Ku sadarkan bantal tegak di belakang ku agar aku dapat menyanggah buah hatiku yang berbaring di peluk ku. Ku tarik selimut dan ku usap kepalanya, Ia pun tersenyum kepada ku. “ma, ayo mulai ceritanya”. Itu pinta buah hatiku, aku pun tersenyum manis, walau nyatanya hati ini menangis pilu untuk mengingat kembali masa lalu. “Sayang, semua ayah itu adalah pahlawan, termasuk ayah mu”. Aku mulai membuka cerita dengan tahap pengenalan. Buah hati ku pun tersenyum kagum, membayangkan sosok ayahnya yang seorang pahlawan. “pahlawan itu kuat ma.” Balas buah hatiku. “ya, pahlawan itu kuat, termasuk ayahmu”. Buah hatiku pun tersenyum kagum, dan sepertinya Ia tak kan memejamkan matanya sebelum dongengku selesai. “Ayah adalah seorang pemimpin dan seorang pemimpin pasti mempunyai tanggung jawab yang besar, termasuk ayahmu.” Buah hatiku kembali tersenyum kagum. “Seorang pahlawan akan bertanggung jawab penuh atas negaranya, termasuk juga ayahmu”. “10 November selalu di peringati sebagai hari pahlawan ma, apa ayah termasuk disitu?.” Buah hati ku mulai melontarkan pertanyaan yang kritis. Aku terdiam sejenak, berfikir tentang apa yang harus aku jawab dari pertanyaan buah hatiku. Akhirnya aku memberikan jawaban yang kurang menyakinkan tapi untunglah buah hati ku tak banyak protes untuk jawaban yang satu ini. “Begitulah kira-kira” jawab ku santai. Buah hatiku tersenyum. “kamu belum ngatuk nak?”. Tanyaku. Buah hatiku menggelengkan kepalanya bertanda Ia belum ngatuk. Aku pun melanjutkan dongengku. “Masa itu, seorang ayah di wajibkan untuk berperang melawan penjajahan.” “Termasuk ayah ma?” tanya buah hatiku. “kali ini tidak.” Jawab ku. “kenapa?. Bukan kah ayah ku juga seorang ayah.” “ya, Ia ayah yang luar biasa. Dia bukan melawan penjajahan tapi Ia seorang penjajah.” “maksudnya?. Kalau begitu ayah bukan seorang pahlawan ma tapi seorang penjajah.” “Ia tetap pahlawan bagi negaranya.” Kelihatannya buah hatiku berfikir keras atas perkataan ku tadi, Ia berusaha mencerna dan mencari apa yang dimaksudkan oleh ku. Sebenarnya selepas kata itu aku tak sanggup lagi untuk melanjutkan dongeng ku ke tahap berikutnya. Emosi ku sudah mulai bercampur dengan darahku hingga hampir naik ke ubun-ubun ku. Untung aku masih bisa mengotrolnya hingga tak terlihat garis kemarahanku saat aku mengucapkan kata “penjajah.”

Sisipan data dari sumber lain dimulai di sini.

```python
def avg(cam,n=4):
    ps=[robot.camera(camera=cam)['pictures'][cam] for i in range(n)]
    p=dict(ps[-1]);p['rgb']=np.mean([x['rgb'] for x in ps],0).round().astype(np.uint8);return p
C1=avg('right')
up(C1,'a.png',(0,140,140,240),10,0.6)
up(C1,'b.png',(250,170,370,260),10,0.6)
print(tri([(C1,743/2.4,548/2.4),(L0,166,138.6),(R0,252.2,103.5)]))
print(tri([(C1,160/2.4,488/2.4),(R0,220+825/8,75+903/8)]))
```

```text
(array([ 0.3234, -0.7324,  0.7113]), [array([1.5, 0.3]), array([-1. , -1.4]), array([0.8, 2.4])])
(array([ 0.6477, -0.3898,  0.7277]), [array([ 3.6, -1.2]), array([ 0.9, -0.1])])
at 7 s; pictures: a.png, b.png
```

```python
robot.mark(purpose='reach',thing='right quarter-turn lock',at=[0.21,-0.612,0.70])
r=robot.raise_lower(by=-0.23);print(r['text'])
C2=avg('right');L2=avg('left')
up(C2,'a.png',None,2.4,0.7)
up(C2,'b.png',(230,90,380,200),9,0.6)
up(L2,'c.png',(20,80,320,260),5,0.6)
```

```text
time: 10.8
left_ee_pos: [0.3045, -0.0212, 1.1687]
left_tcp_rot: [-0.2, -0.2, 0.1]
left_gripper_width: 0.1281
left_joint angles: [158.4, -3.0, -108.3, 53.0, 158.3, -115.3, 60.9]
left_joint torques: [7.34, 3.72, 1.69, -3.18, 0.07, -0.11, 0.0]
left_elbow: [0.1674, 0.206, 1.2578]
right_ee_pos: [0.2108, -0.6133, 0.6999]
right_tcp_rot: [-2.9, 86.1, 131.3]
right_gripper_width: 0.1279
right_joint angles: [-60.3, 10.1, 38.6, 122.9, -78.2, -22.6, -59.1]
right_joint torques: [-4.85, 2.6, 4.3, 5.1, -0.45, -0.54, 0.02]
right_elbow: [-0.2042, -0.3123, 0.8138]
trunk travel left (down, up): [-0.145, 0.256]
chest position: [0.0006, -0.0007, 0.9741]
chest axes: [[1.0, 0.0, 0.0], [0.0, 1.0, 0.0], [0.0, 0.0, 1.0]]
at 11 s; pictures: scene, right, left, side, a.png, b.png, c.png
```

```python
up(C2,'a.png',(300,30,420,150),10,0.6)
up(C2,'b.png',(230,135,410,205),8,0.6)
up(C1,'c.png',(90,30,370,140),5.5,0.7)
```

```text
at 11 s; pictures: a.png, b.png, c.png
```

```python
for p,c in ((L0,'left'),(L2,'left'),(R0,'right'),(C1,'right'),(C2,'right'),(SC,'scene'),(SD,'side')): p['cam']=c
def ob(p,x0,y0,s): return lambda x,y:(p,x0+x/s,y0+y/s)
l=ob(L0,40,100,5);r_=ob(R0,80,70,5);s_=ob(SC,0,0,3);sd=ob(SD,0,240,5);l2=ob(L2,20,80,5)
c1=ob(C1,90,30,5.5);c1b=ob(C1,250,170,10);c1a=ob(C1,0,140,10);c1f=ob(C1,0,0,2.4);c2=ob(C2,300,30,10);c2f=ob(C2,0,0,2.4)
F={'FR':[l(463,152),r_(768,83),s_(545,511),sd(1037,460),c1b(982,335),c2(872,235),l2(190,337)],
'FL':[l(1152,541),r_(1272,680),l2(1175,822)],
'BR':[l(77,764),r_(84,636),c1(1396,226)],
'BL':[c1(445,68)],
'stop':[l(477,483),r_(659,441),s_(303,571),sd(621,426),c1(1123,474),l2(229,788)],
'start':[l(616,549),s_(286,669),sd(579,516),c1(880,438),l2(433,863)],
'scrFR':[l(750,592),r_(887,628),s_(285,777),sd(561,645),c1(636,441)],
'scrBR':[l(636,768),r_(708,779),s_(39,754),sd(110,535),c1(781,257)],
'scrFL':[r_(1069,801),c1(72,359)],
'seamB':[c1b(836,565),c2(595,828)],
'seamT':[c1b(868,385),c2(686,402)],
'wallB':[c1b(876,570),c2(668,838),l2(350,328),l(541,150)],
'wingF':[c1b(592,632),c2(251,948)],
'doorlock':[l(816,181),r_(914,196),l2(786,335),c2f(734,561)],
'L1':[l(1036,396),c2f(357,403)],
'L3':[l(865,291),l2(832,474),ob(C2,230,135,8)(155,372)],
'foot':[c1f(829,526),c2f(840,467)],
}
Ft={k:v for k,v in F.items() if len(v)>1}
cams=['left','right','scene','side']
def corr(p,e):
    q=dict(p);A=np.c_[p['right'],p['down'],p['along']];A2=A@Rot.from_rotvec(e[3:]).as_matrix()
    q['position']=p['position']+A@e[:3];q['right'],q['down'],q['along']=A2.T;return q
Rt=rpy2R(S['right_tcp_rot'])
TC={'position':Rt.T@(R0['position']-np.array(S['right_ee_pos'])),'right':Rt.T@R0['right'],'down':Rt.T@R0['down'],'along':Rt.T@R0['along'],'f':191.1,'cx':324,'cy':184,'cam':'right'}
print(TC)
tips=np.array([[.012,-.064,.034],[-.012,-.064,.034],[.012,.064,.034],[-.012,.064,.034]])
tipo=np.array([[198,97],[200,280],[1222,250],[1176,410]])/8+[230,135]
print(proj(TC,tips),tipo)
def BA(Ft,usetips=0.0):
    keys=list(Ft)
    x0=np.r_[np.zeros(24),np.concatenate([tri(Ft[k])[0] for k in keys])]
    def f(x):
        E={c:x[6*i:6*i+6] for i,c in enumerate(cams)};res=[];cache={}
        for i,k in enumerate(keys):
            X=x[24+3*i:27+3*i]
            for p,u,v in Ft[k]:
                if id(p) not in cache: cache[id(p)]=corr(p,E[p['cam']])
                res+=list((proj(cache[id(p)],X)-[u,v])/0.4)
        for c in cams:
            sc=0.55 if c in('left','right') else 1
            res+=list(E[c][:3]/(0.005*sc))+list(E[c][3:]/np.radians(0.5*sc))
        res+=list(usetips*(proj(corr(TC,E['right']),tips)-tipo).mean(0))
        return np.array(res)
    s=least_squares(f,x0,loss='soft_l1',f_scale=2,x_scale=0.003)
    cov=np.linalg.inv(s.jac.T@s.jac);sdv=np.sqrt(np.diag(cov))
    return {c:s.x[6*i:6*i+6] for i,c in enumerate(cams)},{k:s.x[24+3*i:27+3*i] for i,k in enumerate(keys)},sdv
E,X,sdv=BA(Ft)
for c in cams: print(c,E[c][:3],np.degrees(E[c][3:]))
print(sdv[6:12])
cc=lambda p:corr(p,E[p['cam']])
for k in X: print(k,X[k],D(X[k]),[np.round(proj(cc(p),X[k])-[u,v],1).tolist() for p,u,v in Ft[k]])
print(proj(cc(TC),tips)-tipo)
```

“sayang, malam sudah larut. Kamu tidur ya. Besok malam kita lanjutkan lagi.” Kali ini buah hati ku agak sedikit kecewa, tapi apa boleh buat aku tak dapat melanjutkan lagi dongengku. Ku lepas peluknya dan kubaringkan Ia dibantal tidurnya sembari menyelimutinya. Kucium keningnya dan ku hidupkan lampu tidurnya. Ku tutup pintunya sembari mematikan lampu dikamarnya.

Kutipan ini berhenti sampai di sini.